A psychotherapist’s guide to coping with Covid confusion

Humans need certainty, which is why the latest confusing messages around the arrival of the omicron variant are taking a toll on our mental health.

Just as we thought life was returning to normal, this has thrown our long-awaited Christmas plans into question, as face masks have been partially reintroduced and we wonder what’s next.

One minute, we are hearing this could be a new, deadly variant that will evade vaccines. Then, on the other, we are being told we need to increase the vaccine take-up, and get our boosters.

It’s a strange kind of double-think, and it’s incredibly disconcerting.

A lack of certainty can take a toll on our mental wellbeing. Uncertainty has evolutionary roots, associated with potential danger and threats to our existence. That’s why humans have evolved to become habit-forming creatures. Taking the same journey into work in the morning, for example, reduces risk and also cuts the amount of energy it requires to think up an alternative. 

Although this anxiety once played a crucial role in determining our survival, it’s disproportionate to the risks we face in the modern world. We no longer have to worry about the foods we eat, or whether we have access to sanitation. But any change still has the potential to make us feel uncomfortable and nervous. 

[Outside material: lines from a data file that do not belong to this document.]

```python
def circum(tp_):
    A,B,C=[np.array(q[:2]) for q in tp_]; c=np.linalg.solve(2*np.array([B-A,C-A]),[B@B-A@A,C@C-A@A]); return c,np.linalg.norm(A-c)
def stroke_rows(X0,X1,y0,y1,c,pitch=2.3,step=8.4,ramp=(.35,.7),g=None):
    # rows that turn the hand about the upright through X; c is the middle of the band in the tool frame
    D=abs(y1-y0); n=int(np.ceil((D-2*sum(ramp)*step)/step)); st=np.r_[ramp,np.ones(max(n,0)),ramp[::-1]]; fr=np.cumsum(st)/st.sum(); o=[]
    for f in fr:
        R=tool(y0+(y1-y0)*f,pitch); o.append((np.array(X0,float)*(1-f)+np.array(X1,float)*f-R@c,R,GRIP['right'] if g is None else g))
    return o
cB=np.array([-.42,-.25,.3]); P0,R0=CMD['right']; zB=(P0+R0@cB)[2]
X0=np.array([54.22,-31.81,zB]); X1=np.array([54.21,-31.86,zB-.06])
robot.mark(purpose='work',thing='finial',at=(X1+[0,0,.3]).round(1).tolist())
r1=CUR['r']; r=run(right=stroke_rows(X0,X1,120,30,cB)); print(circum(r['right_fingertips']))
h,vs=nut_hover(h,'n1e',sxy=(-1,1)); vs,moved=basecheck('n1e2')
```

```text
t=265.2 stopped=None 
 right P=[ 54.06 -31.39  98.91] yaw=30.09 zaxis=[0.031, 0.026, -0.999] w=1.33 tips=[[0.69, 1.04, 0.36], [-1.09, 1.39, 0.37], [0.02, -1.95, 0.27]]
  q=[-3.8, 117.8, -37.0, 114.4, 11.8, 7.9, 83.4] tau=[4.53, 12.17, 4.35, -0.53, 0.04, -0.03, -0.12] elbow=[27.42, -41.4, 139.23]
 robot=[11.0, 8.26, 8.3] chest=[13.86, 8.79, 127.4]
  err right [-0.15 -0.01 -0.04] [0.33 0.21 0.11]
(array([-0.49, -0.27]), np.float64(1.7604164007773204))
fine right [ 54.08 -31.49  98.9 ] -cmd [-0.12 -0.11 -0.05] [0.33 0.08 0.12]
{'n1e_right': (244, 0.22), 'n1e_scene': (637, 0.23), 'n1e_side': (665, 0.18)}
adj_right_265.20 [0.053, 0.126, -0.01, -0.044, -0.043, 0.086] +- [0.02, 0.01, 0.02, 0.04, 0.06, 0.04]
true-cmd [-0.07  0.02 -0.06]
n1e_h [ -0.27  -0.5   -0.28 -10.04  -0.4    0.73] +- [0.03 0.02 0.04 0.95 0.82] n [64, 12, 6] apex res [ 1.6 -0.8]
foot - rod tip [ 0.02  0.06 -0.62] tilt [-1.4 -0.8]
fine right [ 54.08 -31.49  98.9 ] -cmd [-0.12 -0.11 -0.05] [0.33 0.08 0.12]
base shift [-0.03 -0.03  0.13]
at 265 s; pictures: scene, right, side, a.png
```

Often, we project these fears into the future by worrying about what is going to happen. Indeed, it is believed that around 80 per cent of our thoughts are negative, so overthinking and doom-spiralling are all very natural parts of being a human. Many of these emotions stem from feeling like we don’t have control over a situation. But, in the majority of cases, these fears do not materialise. When they do, we find that we can cope with them. 

With the latest news about the pandemic, it can feel tempting to engage in worry and/or checking behaviours. We may be anxious about catching Covid, or concerned about whether we will be able to see loved ones this Christmas. Generally, we build trust in other people and institutions based on statements and events. We may feel like our trust in politicians has eroded when they aren’t able to keep their promises. 

So, is there anything we can do to stay sane? These thoughts can become quite intrusive and, even though we know they’re not rational, it can feel impossible to get rid of them. The more they cross our mind, the more we start to engage in compulsions to try and soothe our anxiety. However, these behaviours can have the opposite effect. Regularly checking the news, or the latest Covid numbers, may seem like it’s putting our minds at ease, but instead it becomes a vicious cycle. 

Certainty may feel comforting, but it also has limitations. It mirrors black and white thinking, such as “I should be able to do this.” It’s much better to adopt a position of flexibility and tolerance. Whether it’s new restrictions that have been put in place, or an event has been cancelled, thinking “I will do my best to manage” will help us to be more adaptable. 

We can practise tolerance by adjusting the way we speak to ourselves. We should aim to have more balanced thoughts, rather than rules like “shoulds” and “oughts”, and to have a good dose of compassion towards ourselves and others. Then, we can reduce the behaviours that contribute to keeping us in an anxiety loop. For example, some people are fine watching the news all the time, but other people find it quite triggering and do well with moderating their intake. 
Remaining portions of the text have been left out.